From the Assistant Principal
Important dates for Term 3
- Friday 28 August: P&F Fundraiser- Movie night
- 3 September- Father’s Day Mass
- 7-14 September: Year 11 Assessment Block
- 16 September: Year 12 Graduation Mass and Dinner
- 18 September: Term 3 concludes
- Wednesday 7 October: School resumes – Term 4
“ memory is the process in which information is encoded, stored, and retrieved “
- Encoding or registration: receiving, processing and combining of received information
- Storage: creation of a permanent record of the encoded information
- Retrieval, recall or recollection: calling back the stored information in response to some cue for use in a process or activity
Top Tips for Moving Information into Long Term Memory
The following are some tips which may help students to move information from short to long term memory.
- BE ENGAGED: If you are interested in what you are learning you are more likely to remember it. Ask questions, pre-read information, make summaries and follow up on things you don’t understand.
- USE REPETITION: Repetition is key to transferring information from short term to long term memory. The more often you practice a technique, or revise your information the better it will transfer to long term memory.
- RECORD INFO: Don’t just write down everything your teacher says, or copy straight from a textbook or the Internet. Think about what is being communicated and create notes that are accurate, meaningful to you and build connections. Mind maps are a helpful tool for this.
- ORGANISE INFO: When you are studying for a topic, make sure you organise the information into small, distinct chunks.
- VISUALISE INFO: Build a mental picture of what you are trying to remember, like the parts of a plant or a battle in history.
- BUILD ASSOCIATIONS: This might mean developing some kind of sensory cue which enables you to remember information such as smell or sound. Try turning your notes into a song or poem.

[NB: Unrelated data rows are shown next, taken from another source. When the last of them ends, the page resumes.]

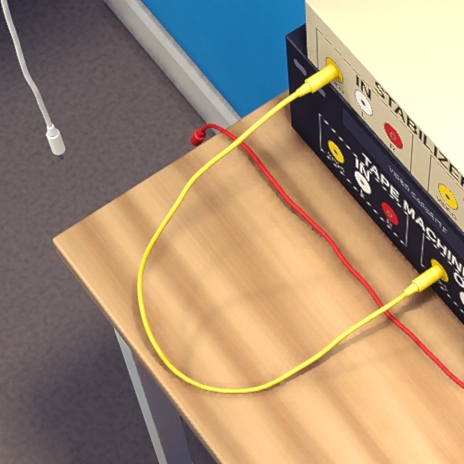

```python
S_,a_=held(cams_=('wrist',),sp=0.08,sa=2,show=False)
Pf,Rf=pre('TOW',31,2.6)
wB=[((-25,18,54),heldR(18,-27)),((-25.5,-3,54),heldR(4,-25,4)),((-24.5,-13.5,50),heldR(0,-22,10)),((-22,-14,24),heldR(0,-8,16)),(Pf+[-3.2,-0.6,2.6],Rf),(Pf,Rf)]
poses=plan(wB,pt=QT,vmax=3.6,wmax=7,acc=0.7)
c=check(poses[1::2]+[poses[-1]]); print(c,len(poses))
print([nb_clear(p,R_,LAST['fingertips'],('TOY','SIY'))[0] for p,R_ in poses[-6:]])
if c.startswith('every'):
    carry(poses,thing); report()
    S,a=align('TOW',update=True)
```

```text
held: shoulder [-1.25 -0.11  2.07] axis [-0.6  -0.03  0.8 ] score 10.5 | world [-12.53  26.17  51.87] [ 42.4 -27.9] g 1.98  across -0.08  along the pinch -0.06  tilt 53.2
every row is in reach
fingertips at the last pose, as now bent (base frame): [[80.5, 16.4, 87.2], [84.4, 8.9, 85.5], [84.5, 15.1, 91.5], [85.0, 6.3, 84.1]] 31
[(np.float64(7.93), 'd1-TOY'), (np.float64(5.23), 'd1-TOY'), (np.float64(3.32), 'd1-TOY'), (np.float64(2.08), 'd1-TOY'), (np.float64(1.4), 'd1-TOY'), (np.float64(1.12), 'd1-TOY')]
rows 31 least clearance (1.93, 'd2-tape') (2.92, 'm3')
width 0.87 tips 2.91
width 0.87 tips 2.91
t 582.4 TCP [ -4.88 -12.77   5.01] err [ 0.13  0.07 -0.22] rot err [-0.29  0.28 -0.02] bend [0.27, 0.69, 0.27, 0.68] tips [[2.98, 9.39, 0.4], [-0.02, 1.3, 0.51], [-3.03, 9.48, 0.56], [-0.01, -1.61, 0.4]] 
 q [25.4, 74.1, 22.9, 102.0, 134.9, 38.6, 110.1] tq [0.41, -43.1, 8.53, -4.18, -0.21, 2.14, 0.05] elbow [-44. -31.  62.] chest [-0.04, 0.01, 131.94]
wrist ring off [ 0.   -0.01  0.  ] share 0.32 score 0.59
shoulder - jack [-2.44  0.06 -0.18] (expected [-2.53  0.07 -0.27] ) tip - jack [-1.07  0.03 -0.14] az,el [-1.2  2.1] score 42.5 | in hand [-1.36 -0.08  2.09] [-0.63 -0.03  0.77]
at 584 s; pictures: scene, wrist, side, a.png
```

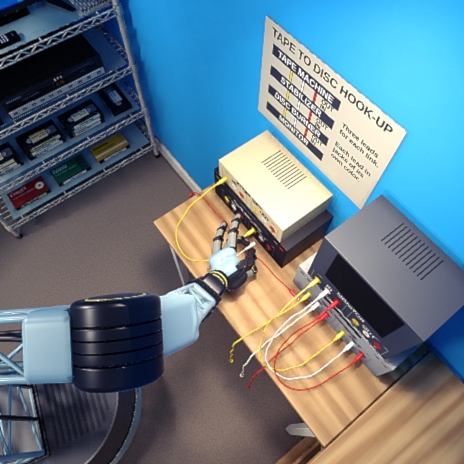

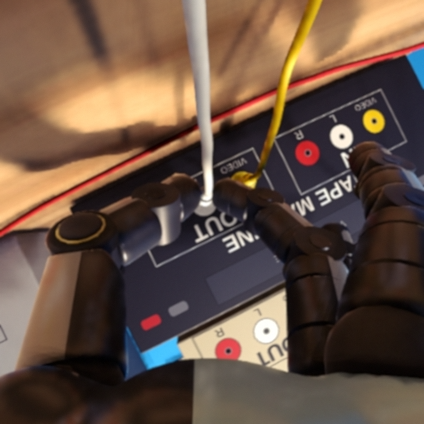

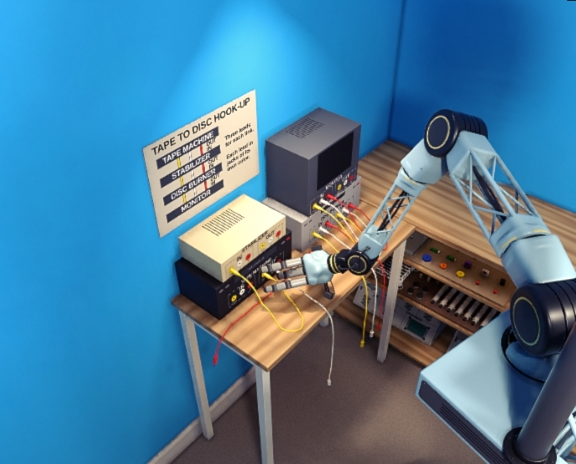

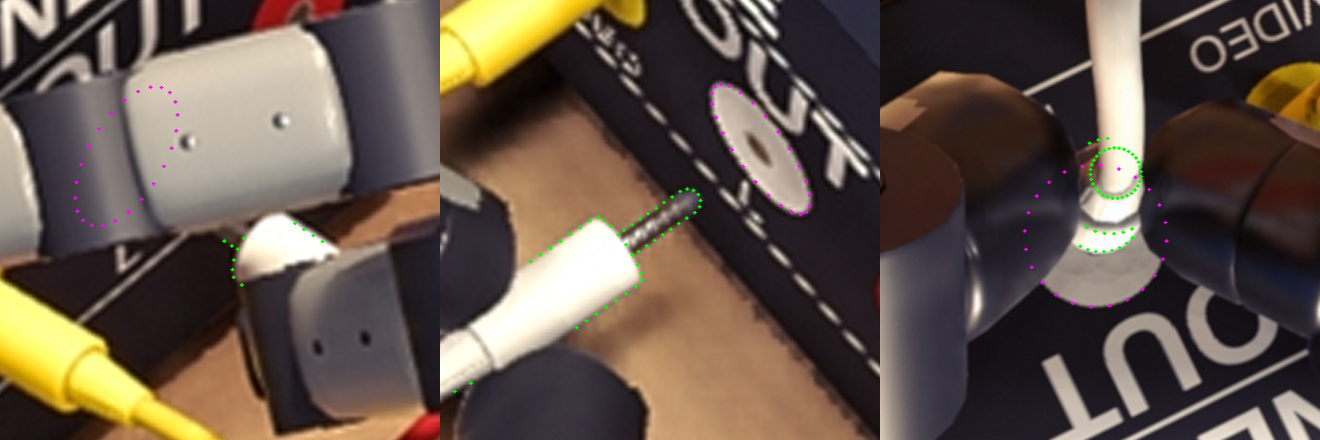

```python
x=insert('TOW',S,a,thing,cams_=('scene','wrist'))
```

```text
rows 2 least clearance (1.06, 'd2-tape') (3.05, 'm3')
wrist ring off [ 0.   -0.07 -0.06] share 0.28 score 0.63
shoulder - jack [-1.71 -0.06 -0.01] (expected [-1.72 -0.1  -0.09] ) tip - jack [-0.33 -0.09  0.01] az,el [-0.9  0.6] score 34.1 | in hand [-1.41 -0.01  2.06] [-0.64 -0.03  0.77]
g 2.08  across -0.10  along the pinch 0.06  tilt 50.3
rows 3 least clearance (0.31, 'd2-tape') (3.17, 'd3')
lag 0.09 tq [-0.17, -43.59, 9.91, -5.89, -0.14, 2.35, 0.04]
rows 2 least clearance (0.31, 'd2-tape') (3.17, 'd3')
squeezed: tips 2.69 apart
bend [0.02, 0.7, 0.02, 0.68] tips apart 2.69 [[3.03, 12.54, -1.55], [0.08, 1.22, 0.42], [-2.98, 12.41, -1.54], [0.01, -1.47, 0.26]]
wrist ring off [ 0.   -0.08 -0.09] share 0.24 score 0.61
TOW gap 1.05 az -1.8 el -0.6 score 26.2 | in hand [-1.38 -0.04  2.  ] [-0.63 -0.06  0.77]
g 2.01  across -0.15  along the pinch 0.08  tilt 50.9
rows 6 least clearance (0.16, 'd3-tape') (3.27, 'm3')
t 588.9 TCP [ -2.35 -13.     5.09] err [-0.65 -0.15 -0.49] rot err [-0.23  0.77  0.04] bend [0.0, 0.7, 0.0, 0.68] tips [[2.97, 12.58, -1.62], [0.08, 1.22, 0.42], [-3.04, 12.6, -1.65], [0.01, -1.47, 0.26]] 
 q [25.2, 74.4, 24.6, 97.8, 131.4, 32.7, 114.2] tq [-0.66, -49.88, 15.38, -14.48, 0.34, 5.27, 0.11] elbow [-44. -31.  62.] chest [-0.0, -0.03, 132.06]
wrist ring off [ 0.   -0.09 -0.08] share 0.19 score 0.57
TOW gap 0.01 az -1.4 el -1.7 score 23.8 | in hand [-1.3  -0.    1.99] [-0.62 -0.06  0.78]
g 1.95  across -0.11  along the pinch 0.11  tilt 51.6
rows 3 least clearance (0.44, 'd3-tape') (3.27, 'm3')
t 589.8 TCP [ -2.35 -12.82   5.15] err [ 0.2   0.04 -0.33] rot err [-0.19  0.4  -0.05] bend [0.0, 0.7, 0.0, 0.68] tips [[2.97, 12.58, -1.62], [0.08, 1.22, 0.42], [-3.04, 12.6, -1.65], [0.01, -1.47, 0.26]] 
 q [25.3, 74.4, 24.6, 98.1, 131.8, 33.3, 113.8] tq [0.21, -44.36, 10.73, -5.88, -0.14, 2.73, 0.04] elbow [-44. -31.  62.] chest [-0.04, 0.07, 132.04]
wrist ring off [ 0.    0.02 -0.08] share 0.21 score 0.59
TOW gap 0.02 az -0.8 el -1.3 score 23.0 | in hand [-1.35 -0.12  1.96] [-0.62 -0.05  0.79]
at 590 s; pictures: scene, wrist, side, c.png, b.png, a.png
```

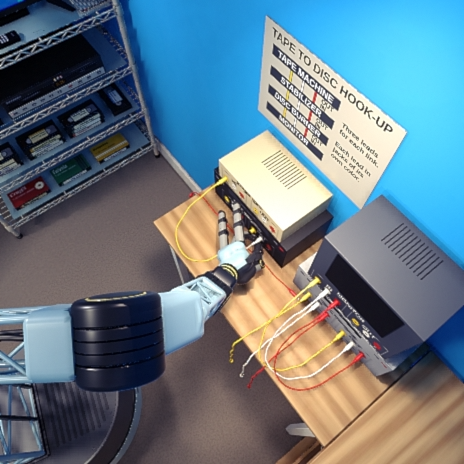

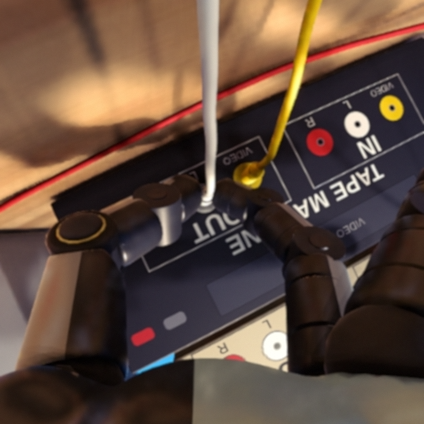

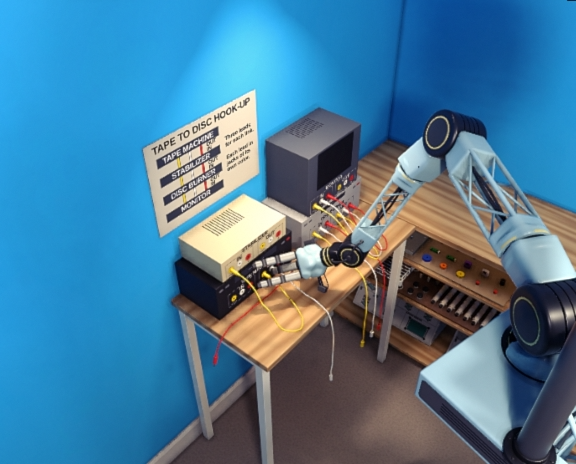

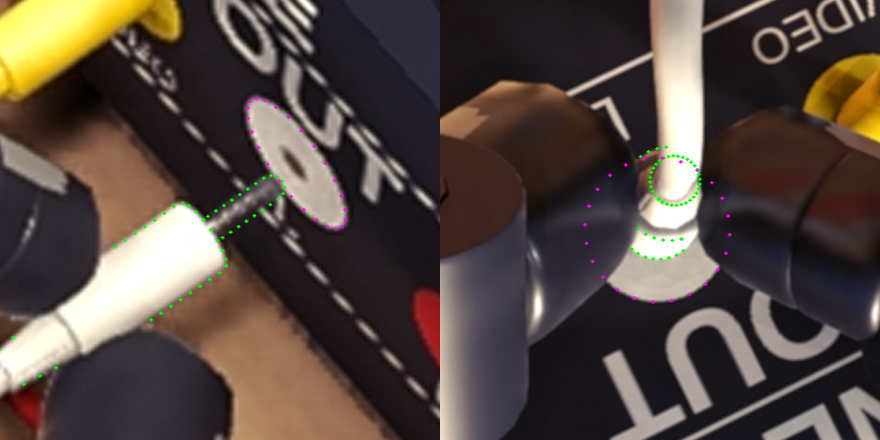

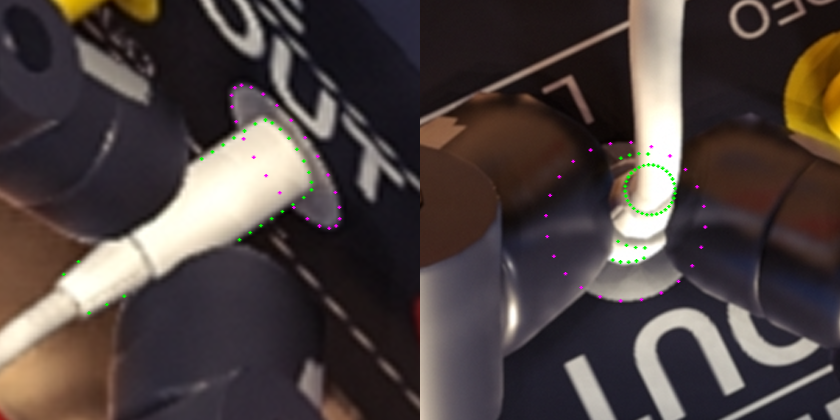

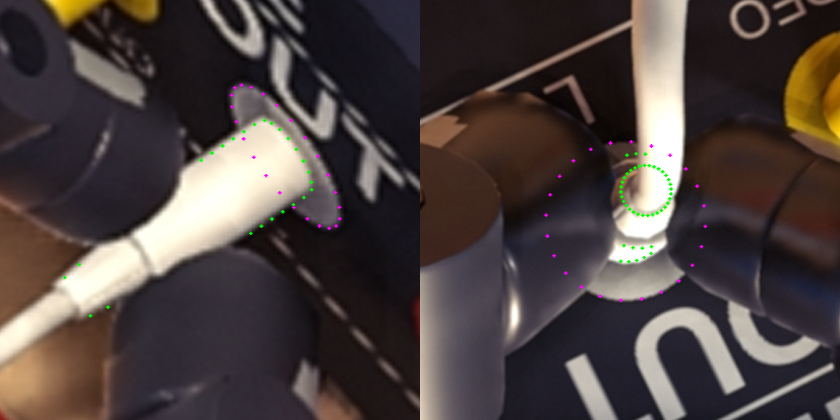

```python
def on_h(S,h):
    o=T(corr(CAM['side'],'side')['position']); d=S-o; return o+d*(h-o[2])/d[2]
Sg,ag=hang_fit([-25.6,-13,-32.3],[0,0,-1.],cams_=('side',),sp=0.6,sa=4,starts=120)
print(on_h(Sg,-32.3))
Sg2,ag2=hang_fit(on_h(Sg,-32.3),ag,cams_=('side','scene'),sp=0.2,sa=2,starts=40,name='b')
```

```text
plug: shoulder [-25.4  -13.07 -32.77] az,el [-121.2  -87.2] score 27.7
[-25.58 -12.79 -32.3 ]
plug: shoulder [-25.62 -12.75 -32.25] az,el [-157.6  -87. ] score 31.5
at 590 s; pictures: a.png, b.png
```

- SHAKE THINGS UP: Write in a crazy font, use lots of colours, use your left hand to write instead of your right…anything that makes your brain have to engage more actively with what it is you are trying to learn.
- FUEL YOUR BRAIN: If you want your brain to work well for you, you also need to work well for your brain. Eating foods rich in Omega 3 and essential fatty acids (such as fish, nuts, legumes and leafy green vegetables) will help your brain to function optimally. Drink lots of water so that your brain doesn’t dehydrate. Keep away from too much caffeine which may impair brain function.
- REST YOUR BRAIN: Getting fresh air and exercise helps your brain to process information, as does sleep. Most students need 8-10 hours of sleep a night. The last stage of memory consolidation takes place while you are sleeping so ensure you get enough sleep each night.